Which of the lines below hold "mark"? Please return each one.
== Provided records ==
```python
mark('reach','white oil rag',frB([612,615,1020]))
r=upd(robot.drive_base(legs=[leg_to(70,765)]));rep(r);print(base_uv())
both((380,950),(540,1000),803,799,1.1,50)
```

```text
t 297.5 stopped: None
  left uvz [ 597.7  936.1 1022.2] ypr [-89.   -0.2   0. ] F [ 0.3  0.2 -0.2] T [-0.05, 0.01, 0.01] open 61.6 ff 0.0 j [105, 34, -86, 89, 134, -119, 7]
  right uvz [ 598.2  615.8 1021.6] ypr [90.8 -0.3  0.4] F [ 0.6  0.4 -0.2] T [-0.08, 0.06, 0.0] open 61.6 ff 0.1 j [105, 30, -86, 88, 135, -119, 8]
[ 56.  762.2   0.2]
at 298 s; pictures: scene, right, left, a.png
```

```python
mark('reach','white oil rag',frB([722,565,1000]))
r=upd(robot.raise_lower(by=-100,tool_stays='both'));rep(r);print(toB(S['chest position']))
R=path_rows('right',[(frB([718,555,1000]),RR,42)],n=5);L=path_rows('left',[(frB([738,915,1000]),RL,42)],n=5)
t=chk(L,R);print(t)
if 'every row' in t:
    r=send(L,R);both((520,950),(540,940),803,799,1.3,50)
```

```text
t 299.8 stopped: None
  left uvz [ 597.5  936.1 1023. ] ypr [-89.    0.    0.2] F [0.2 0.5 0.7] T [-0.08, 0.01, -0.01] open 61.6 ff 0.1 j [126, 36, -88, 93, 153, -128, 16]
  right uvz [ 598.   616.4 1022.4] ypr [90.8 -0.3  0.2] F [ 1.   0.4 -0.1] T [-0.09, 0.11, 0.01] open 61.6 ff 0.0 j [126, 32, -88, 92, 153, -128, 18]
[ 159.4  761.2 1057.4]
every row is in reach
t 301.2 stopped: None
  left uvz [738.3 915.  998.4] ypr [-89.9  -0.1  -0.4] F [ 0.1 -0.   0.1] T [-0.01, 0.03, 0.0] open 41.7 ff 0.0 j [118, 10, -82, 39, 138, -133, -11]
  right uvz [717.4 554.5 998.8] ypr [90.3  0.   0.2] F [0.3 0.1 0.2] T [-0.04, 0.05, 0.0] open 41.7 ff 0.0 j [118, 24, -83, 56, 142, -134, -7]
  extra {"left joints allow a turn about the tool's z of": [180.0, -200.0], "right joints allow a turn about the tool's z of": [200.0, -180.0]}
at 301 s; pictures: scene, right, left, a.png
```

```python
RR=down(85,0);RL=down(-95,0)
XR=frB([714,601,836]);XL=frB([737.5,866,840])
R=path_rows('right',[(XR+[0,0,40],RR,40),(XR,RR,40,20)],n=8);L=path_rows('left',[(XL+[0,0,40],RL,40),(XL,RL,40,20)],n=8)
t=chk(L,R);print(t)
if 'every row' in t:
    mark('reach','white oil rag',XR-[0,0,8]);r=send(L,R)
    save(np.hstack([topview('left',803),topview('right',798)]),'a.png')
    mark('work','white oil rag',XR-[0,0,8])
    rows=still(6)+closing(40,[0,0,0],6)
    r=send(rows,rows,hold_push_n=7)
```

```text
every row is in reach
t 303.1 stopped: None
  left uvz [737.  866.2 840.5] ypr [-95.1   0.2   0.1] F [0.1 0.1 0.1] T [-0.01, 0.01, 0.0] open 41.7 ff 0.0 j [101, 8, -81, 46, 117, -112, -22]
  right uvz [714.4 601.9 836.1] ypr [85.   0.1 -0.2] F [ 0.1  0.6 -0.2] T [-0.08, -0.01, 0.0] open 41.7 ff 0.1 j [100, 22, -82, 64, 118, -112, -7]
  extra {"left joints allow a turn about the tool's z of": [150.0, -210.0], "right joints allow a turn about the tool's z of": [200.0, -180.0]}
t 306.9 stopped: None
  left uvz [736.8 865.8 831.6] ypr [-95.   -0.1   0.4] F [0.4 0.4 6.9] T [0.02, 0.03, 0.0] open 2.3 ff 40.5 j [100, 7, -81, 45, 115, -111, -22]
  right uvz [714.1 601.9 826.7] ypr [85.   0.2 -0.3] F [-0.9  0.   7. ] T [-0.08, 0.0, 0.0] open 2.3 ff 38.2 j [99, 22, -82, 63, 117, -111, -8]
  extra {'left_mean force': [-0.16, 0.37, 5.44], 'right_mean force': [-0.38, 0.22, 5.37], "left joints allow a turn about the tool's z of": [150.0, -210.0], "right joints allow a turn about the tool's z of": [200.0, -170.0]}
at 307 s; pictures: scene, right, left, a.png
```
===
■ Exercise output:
mark('reach','white oil rag',frB([612,615,1020]))
mark('reach','white oil rag',frB([722,565,1000]))
    mark('reach','white oil rag',XR-[0,0,8]);r=send(L,R)
    mark('work','white oil rag',XR-[0,0,8])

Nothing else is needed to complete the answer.